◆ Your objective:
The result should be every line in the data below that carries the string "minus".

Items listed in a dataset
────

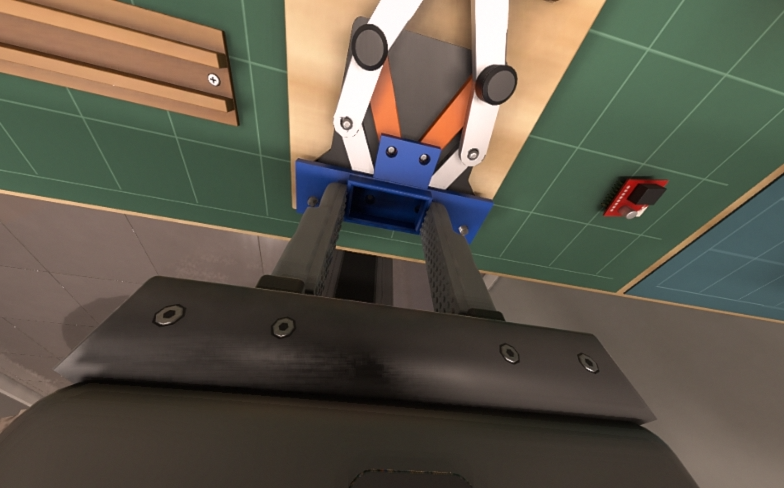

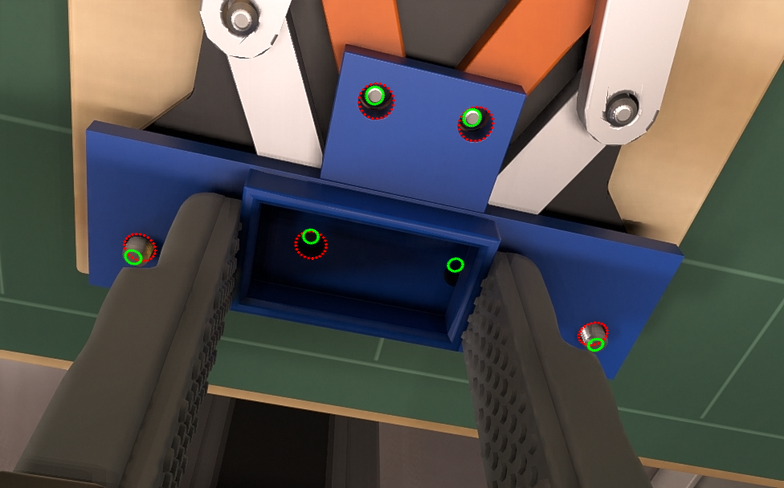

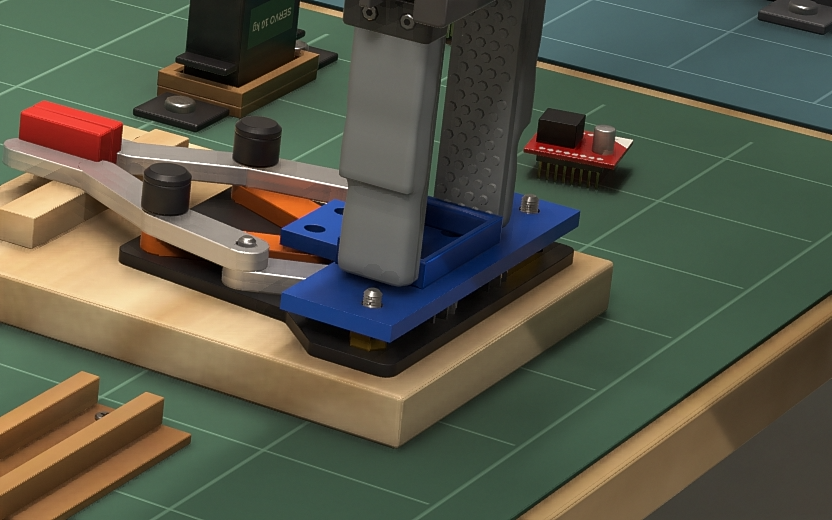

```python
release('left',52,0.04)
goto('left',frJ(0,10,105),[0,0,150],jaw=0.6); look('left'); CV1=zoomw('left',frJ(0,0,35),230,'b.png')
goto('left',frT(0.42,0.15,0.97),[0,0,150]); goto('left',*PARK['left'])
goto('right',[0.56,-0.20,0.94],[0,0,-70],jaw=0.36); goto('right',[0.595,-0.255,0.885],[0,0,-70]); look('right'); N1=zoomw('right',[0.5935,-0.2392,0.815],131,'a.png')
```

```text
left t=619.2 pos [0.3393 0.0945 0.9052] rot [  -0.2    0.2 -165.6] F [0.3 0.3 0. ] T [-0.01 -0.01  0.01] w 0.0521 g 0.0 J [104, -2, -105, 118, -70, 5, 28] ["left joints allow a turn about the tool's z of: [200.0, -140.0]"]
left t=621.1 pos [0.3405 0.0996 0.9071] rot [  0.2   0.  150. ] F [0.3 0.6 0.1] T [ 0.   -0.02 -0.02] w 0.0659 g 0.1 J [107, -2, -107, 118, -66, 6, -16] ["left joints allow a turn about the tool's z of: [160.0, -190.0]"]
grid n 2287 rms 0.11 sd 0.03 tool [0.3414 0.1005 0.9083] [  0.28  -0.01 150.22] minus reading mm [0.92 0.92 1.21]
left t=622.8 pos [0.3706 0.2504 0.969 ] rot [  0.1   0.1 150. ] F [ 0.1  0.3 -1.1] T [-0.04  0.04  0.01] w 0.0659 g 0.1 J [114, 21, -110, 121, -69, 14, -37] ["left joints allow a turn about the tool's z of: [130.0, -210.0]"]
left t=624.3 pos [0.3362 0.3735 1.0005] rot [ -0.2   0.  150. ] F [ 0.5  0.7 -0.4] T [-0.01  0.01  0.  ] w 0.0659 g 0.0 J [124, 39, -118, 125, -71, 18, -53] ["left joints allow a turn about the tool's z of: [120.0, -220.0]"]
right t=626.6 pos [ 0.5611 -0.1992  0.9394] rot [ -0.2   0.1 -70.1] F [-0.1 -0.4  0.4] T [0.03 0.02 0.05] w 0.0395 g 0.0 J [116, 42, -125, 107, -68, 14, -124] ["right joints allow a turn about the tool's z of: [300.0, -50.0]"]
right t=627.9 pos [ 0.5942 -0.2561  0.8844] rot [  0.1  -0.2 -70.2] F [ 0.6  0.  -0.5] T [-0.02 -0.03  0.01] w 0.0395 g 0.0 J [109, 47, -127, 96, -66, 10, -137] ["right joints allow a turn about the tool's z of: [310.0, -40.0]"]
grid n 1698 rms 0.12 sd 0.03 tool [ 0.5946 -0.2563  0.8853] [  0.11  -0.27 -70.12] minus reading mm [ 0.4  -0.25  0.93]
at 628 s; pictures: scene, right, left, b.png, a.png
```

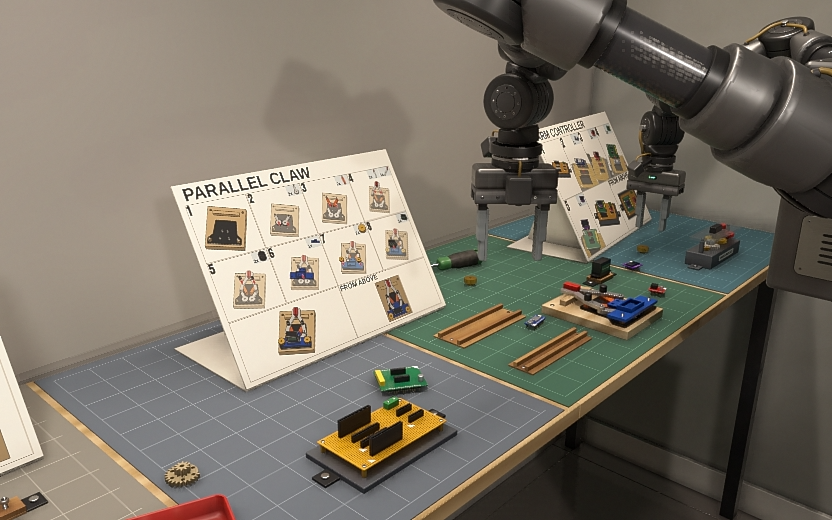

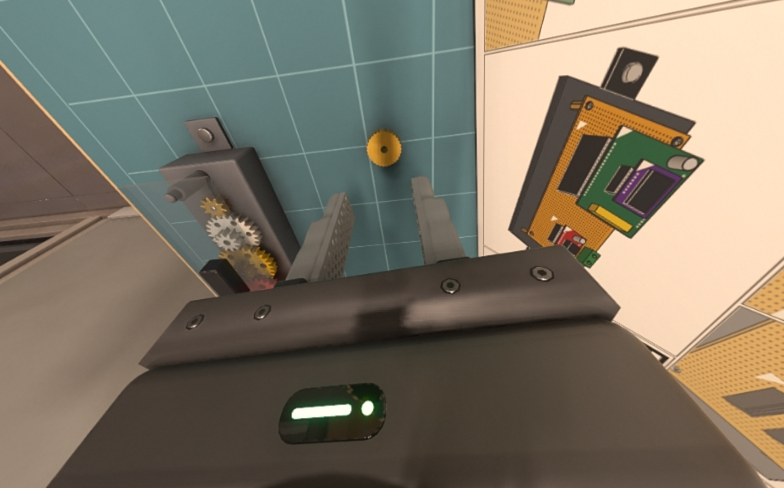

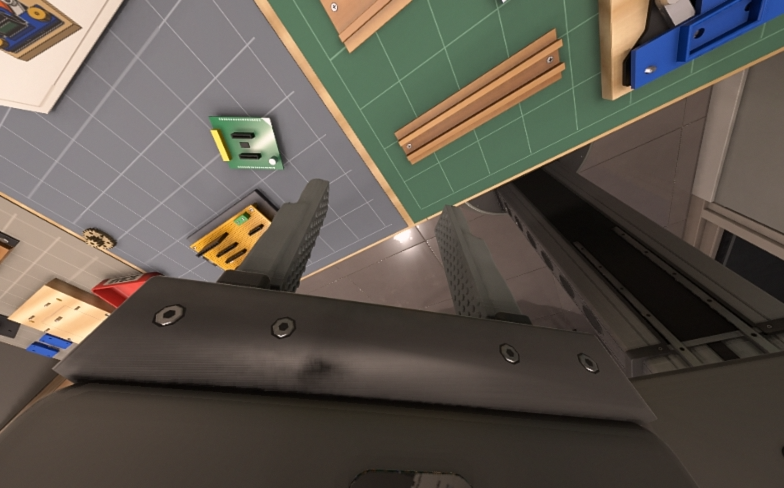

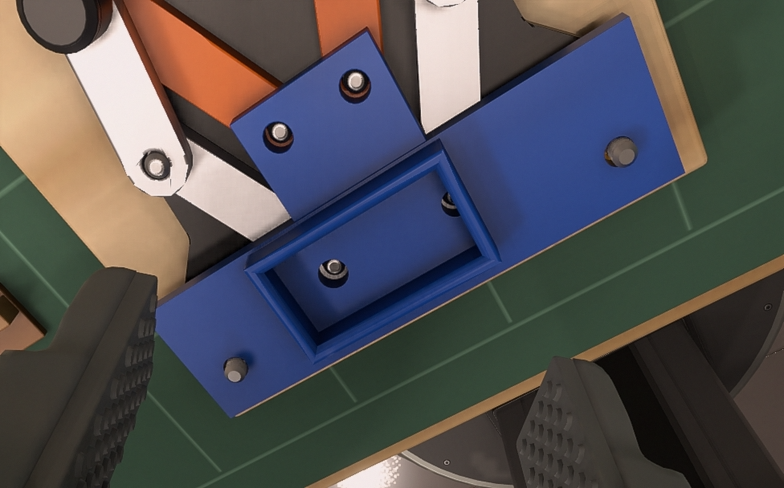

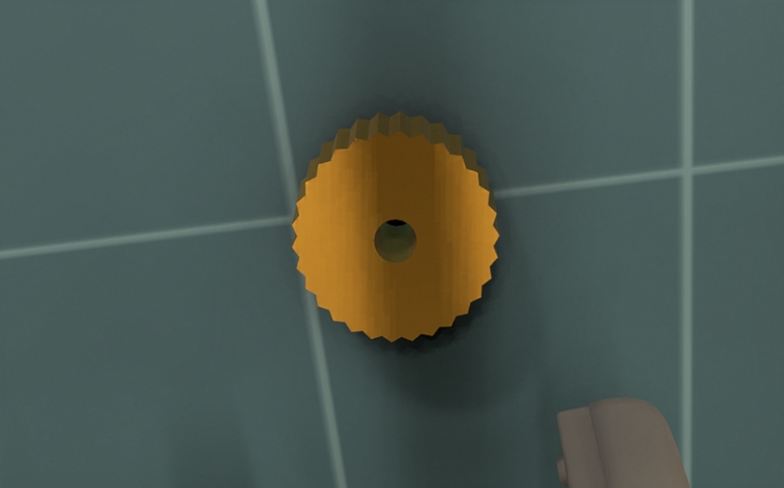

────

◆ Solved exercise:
grid n 2287 rms 0.11 sd 0.03 tool [0.3414 0.1005 0.9083] [  0.28  -0.01 150.22] minus reading mm [0.92 0.92 1.21]
grid n 1698 rms 0.12 sd 0.03 tool [ 0.5946 -0.2563  0.8853] [  0.11  -0.27 -70.12] minus reading mm [ 0.4  -0.25  0.93]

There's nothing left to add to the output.